60 ans après les indépendances : Sommes-nous fatigués d’être Africains ?
Camille Mukoso, SJ –Cité du Vatican
60 ans après les indépendances, le tableau maussade qui s’offre aujourd’hui à tout observateur attentif de l’histoire africaine est un véritable coup de massue sur la tête. L’Afrique est dépeinte comme un continent ravagé par des maladies qui ne disent pas leur nom, ruiné par une misère abjecte, étouffé par une poignée des personnes qui constituent à la fois l’arme et le tireur du ‘lingot d’or’ que recèle le berceau de l’humanité. Chaque jour à la télévision, nos oreilles sont bercées par le glas que charrie le goût amer d’être Africain : Qu’est-ce que nous avons fait au bon Dieu pour que nous devenions la risée du monde ? Nos jeunes meurent sans sépulture à la recherche d’un eldorado, nos universités sont devenues des fabriques des chômeurs, nos maisons des cités dortoirs. Plus nous avons des médecins, plus notre population meurt de la malaria, de la rougeole, d’Ebola. Alors que le nombre des universitaires en Droit augmente en Afrique, les violations des droits de l’Homme semblent avoir élu définitivement domicile. Y en a marre !
Le désespoir non avoué
À force d’être confrontés à ce marasme, enlisés dans ce bourbier infernal, beaucoup d’Africains croient que leur continent a toujours été et restera ce qu’il est maintenant, dans ces chaos et déboires. Ils pensent qu’il n’y a plus d’issue pour augurer un avenir meilleur. Ceux qui espèrent contre vents et marées se voient rappeler leurs pesanteurs et atavismes culturels. Tout se passe comme si la fortune de l’inespéré, jointe au génie créateur et à la volonté du changement, ne pouvaient endiguer leur descente aux enfers et confondre les ‘apprentis sorciers’ qui n’attendent qu’un cataclysme pour réduire l’Afrique en décombres, riches pour les études archéologiques.
Espoir improductif et inactif
Mais ce qui étonne plus est que depuis plus d’une décennie, l’Afrique est gratifiée d’une bouffée de souffle aux allures quelque peu saugrenues. En effet, des colloques, des réunions internationales ne cessent de clamer l’espoir que porte le continent noir. L’on entend dire, et parfois pompeusement, que l’Afrique bouillonne d’énergies pour dessiner ses propres perspectives. C’est en Afrique, dit-on, que se joue largement l’avenir du monde. Ces expectatives ne manquent pas de bonne volonté.
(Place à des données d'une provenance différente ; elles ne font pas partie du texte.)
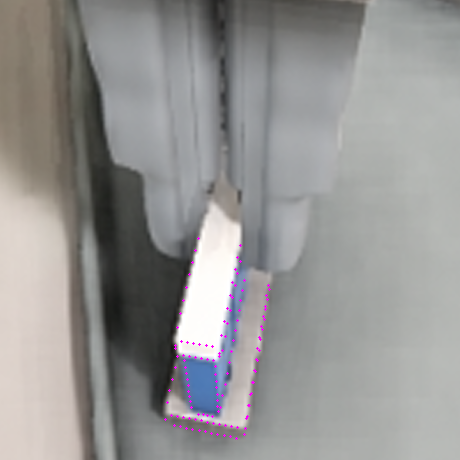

Elles sont loin de s’ériger aux poncifs d’une logorrhée qui a du mal à se contenir. D’ailleurs, les populations africaines semblent mordre à l’hameçon, et leurs élites plongent, tête baissée, à cette marée d’espoir dont le retentissement constipe la raison créatrice.
La fable du Père Noël
Cependant, continuer simplement et tranquillement à croire qu’on est l’espoir de demain c’est croire à la fable d’un Père Noël qui enchanterait l’imaginaire africain sans venir dans la réalité concrète pour libérer l’énergie créatrice pouvant endiguer la descente aux enfers. Ne faudrait-il pas, dès lors, réapprendre un pessimisme de bon aloi ? Au lieu de continuer à croire à ces mythes de consolations aliénantes – alors que ce continent, asphyxié, s’étiole comme un pétiole –, ne devrait-on pas trouver un ballon d’oxygène afin de juguler la crise multiforme qui est la nôtre ?
Et nous-mêmes dans tout cela
La thèse que nous soutenons, et qui peut faire bondir de colère et d’indignation les esprits puérils, est la suivante : 60 ans après les indépendances, le cheval de Troie africain est, avant tout, l’Africain lui-même. En effet, il y a comme un plaisir à parler de nous comme des exploités et des dominés. D’ailleurs, l’on reproche souvent à l’intellectuel africain de n’avoir que la traite négrière et la colonisation comme champ à partir duquel il glane continuellement ses conversations et ses réflexions. De fait, il est curieux de remarquer que d’aucuns continuent à claironner notre ‘paupérisation anthropologique’ sans l’endiguer véritablement ; d’autres, se considèrent encore comme ‘damnés de la terre’, sans trouver un ‘purgatoire’ où ils peuvent expier le péché d’avoir une quantité élevée de la mélanine.
Sortir du complexe du persécuté
Dans ce contexte où nous nous considérons comme des éternels vaincus, pour redonner l’espérance à l’Afrique, il faut, avant tout, sortir du carcan dans lequel nous nous sommes enfermés et briser notre ‘complexe du persécuté’. Il y a là un effort de déconstruction et de reconstruction qui s’impose à tout prix. Plus concrètement, il s’agit de rompre avec les discours inadéquats produits sur l’Africain qui est opiné du bonnet par les Africains mêmes. Un tel exercice n’est possible que grâce à l’usage de la raison comme condition première d’une « Afrique meurtrière et recréatrice », pour citer Mudimbe. Au fait, c’est à l’exercice de la pensée réflexive et critique qu’il nous faut dépister les lieux de notre dépendance dont certains sont ancrés dans notre subconscient.
L’Afrique en sortie, sans aucune violence
Une telle tâche exige un travail de titan et un labeur assidu des moines. Parce qu’en réalité, il est question d’élaborer un système pouvant opérer une lecture critique du discours porté sur nous et que nous-mêmes portons allégrement sans esprit critique. Cet effort devrait nous pousser à chercher les voies et moyens pouvant permettre à l’Africain « d’être et de se faire par soi-même et pour soi-même selon un ordre qui exclut la violence » (Fabien Eboussi Boulaga).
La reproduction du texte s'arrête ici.